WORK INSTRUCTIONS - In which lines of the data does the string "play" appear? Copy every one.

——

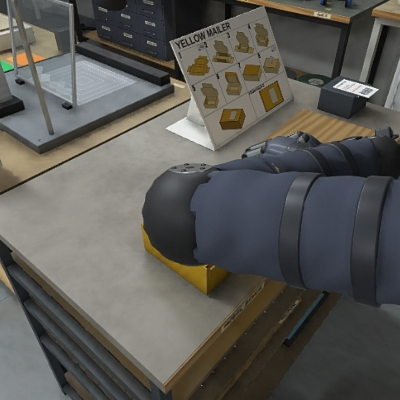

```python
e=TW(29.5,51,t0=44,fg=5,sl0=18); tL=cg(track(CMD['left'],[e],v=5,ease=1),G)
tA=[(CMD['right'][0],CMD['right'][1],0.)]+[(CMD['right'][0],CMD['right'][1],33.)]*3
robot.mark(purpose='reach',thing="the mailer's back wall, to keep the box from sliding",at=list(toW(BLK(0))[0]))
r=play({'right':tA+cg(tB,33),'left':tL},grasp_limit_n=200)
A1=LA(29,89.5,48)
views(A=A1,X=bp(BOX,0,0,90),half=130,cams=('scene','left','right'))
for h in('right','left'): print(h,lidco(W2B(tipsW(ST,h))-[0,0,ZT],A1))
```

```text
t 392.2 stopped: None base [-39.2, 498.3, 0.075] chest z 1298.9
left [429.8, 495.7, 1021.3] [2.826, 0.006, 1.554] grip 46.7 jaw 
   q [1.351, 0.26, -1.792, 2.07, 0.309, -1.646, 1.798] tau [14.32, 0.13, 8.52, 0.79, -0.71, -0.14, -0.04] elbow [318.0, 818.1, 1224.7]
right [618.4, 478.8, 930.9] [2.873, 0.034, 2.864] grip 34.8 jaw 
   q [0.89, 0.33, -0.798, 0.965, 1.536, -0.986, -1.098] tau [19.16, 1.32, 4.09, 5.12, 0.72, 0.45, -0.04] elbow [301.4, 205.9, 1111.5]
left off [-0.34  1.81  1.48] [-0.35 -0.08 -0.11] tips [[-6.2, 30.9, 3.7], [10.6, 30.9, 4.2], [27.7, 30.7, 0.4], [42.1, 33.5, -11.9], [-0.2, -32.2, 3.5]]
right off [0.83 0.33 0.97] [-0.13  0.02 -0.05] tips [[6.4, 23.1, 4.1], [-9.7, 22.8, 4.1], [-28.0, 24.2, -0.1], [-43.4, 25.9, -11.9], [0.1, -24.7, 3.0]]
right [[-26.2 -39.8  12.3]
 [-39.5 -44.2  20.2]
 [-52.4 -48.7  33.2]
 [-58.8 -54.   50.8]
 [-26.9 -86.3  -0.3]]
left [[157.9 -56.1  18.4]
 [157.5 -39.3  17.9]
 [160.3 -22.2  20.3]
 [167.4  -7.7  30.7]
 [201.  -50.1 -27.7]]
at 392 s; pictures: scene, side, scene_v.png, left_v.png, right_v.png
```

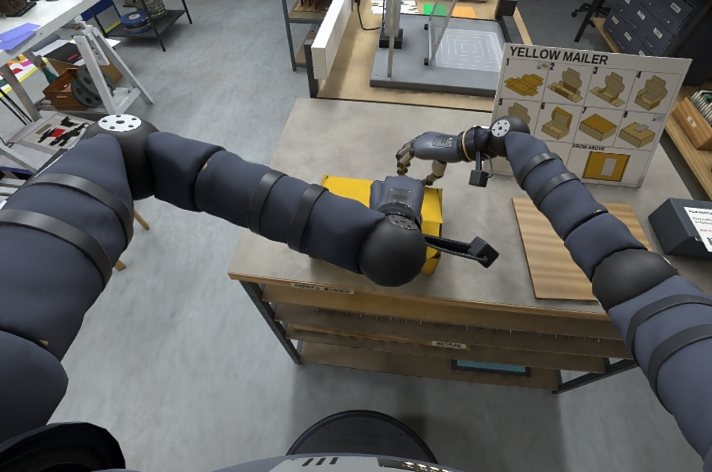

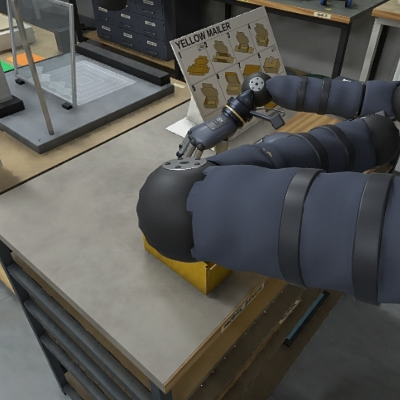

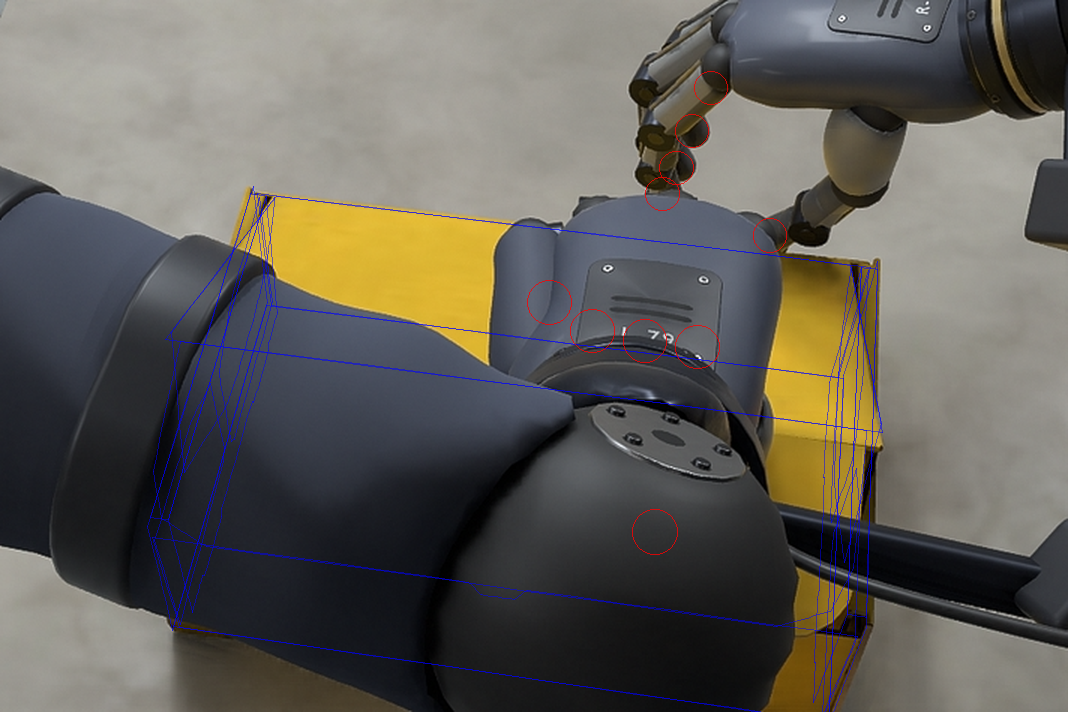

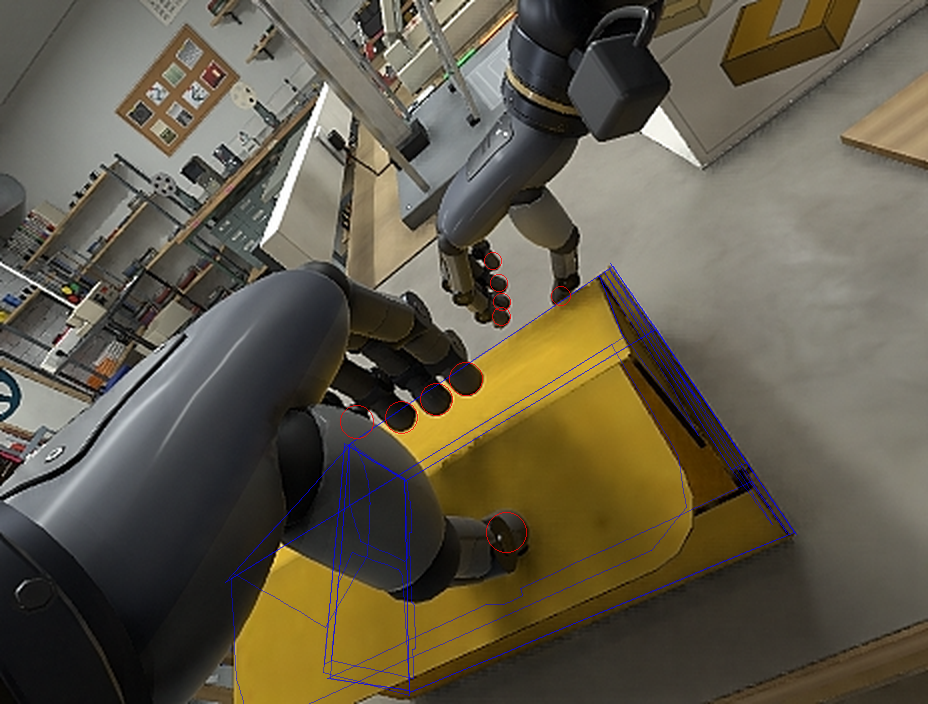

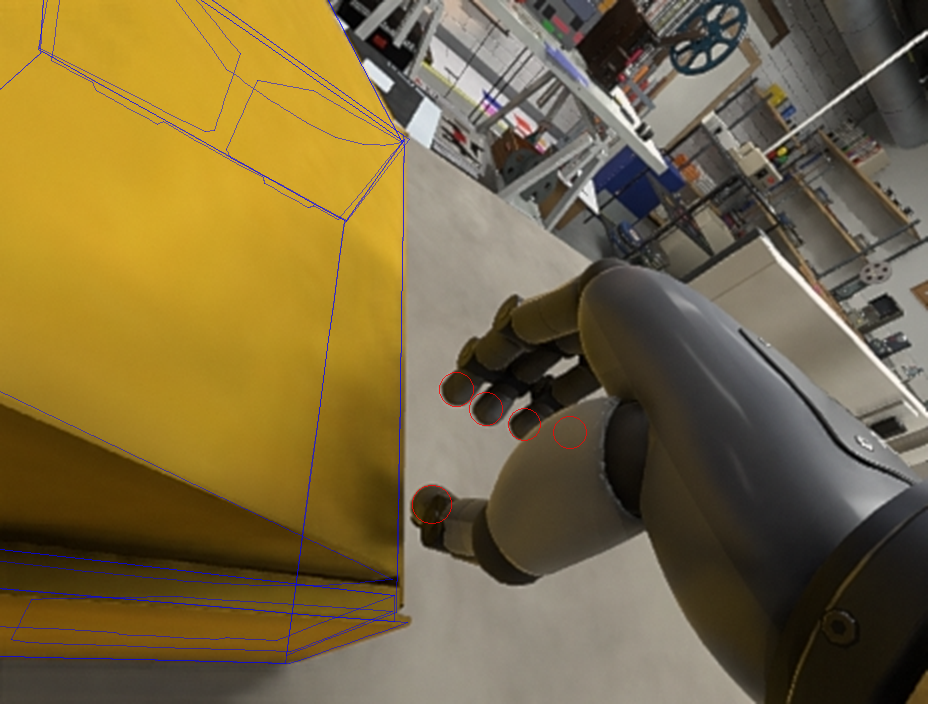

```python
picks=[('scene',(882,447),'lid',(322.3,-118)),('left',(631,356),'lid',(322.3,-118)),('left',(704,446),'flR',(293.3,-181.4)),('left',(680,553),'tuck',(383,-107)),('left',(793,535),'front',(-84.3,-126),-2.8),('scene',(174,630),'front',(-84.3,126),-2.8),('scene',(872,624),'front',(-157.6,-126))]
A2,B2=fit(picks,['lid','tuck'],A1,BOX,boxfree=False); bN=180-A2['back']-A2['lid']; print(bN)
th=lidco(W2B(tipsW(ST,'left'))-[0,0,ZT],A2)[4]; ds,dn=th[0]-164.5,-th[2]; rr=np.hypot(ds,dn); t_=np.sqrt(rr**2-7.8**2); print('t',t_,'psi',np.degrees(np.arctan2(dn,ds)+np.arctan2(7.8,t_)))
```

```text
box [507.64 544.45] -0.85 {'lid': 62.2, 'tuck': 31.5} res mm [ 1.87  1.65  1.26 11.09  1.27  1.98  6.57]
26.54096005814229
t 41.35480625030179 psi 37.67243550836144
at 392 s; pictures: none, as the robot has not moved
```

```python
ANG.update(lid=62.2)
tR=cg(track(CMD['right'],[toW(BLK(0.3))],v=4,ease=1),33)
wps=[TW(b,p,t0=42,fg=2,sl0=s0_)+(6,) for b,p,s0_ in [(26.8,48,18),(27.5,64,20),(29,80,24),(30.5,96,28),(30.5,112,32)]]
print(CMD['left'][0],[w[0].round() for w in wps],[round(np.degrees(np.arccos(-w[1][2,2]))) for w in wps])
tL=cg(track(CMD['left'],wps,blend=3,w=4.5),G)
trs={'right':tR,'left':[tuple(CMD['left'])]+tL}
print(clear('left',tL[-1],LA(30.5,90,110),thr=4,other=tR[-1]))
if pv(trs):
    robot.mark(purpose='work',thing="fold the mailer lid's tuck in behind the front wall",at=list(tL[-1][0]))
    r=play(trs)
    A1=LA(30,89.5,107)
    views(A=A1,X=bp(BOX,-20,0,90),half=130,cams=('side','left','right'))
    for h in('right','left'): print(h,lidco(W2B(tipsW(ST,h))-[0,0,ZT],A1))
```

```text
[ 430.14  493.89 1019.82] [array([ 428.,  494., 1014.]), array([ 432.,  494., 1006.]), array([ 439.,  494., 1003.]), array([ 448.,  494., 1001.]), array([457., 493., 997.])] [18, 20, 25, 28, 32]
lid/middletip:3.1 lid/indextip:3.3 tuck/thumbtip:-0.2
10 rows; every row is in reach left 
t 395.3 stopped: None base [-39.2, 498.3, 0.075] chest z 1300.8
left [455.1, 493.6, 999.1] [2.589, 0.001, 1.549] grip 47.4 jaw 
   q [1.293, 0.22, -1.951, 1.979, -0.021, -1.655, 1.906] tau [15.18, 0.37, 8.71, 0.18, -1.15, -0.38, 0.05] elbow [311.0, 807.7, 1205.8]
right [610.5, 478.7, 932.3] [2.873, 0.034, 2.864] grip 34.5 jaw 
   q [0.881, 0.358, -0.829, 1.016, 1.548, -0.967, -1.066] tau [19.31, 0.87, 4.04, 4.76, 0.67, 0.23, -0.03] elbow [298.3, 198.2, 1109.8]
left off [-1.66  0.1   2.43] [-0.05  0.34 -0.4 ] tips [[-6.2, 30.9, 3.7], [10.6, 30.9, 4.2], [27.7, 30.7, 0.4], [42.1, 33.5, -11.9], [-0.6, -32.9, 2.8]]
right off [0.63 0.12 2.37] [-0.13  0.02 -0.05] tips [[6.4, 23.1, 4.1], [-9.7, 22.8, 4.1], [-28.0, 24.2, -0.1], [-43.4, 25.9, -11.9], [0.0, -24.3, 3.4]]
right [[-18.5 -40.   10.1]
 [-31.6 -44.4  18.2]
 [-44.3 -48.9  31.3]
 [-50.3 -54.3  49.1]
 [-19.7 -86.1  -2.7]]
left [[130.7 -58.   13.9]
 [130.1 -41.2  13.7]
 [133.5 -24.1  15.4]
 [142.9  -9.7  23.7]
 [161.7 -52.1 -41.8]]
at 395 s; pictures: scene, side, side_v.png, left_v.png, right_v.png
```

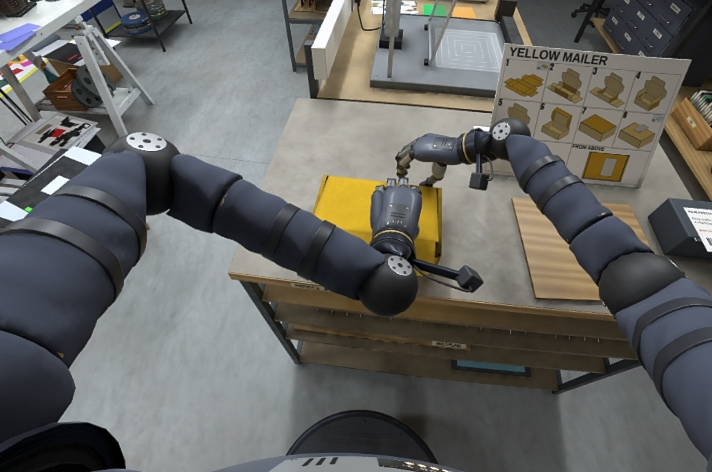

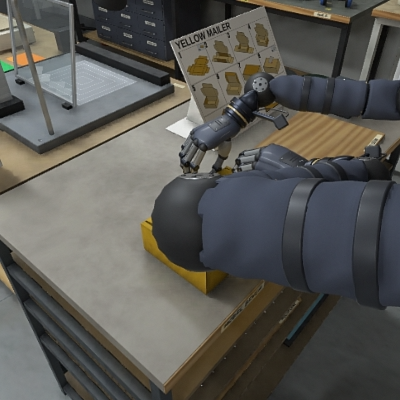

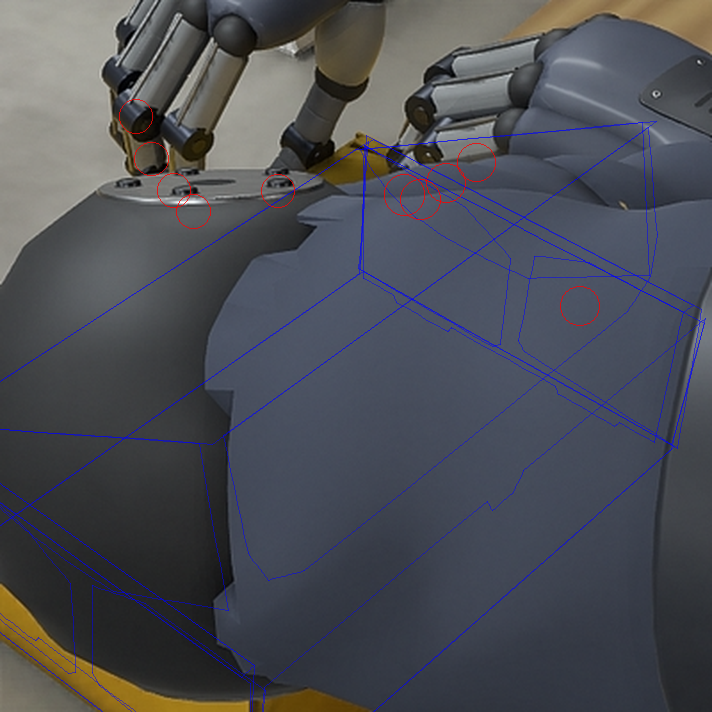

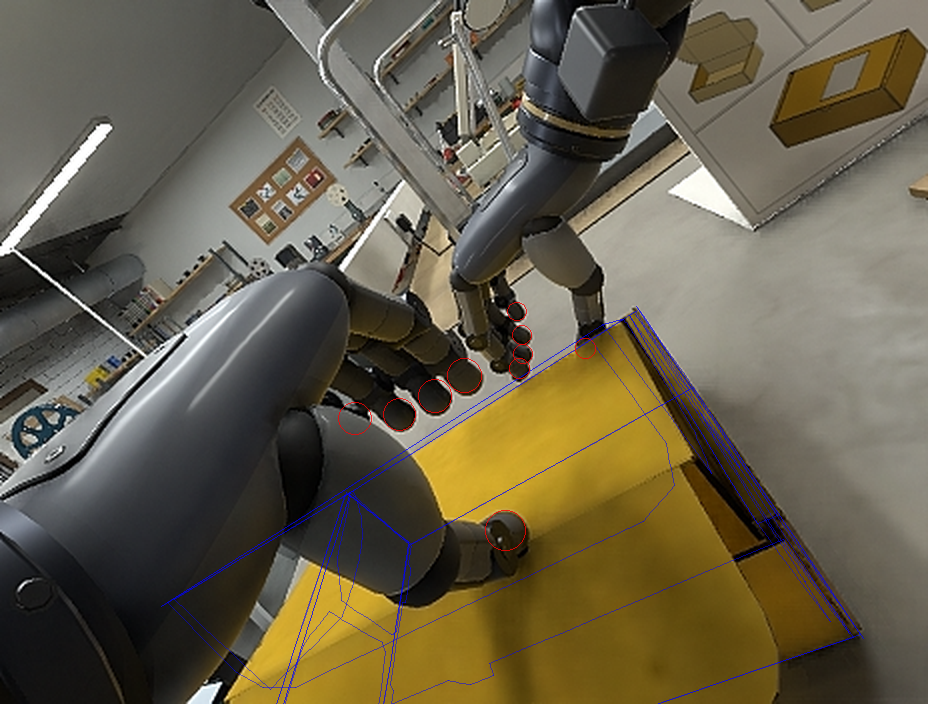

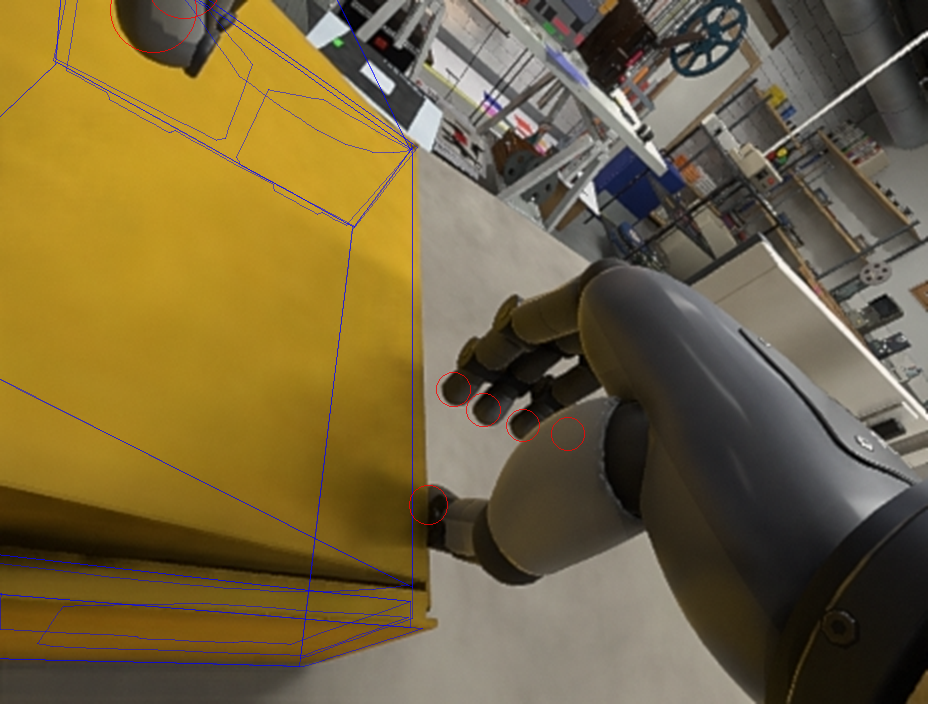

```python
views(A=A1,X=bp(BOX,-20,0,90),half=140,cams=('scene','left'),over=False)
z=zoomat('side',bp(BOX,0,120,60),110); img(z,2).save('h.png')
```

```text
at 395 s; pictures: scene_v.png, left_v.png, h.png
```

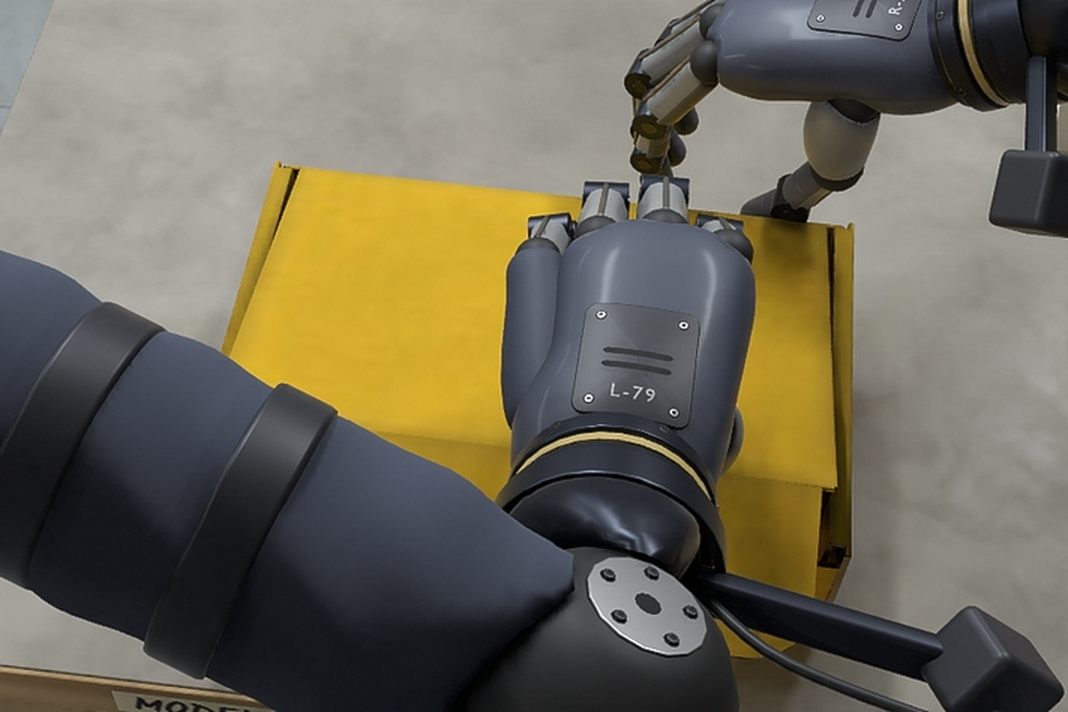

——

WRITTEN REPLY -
r=play({'right':tA+cg(tB,33),'left':tL},grasp_limit_n=200)
    r=play(trs)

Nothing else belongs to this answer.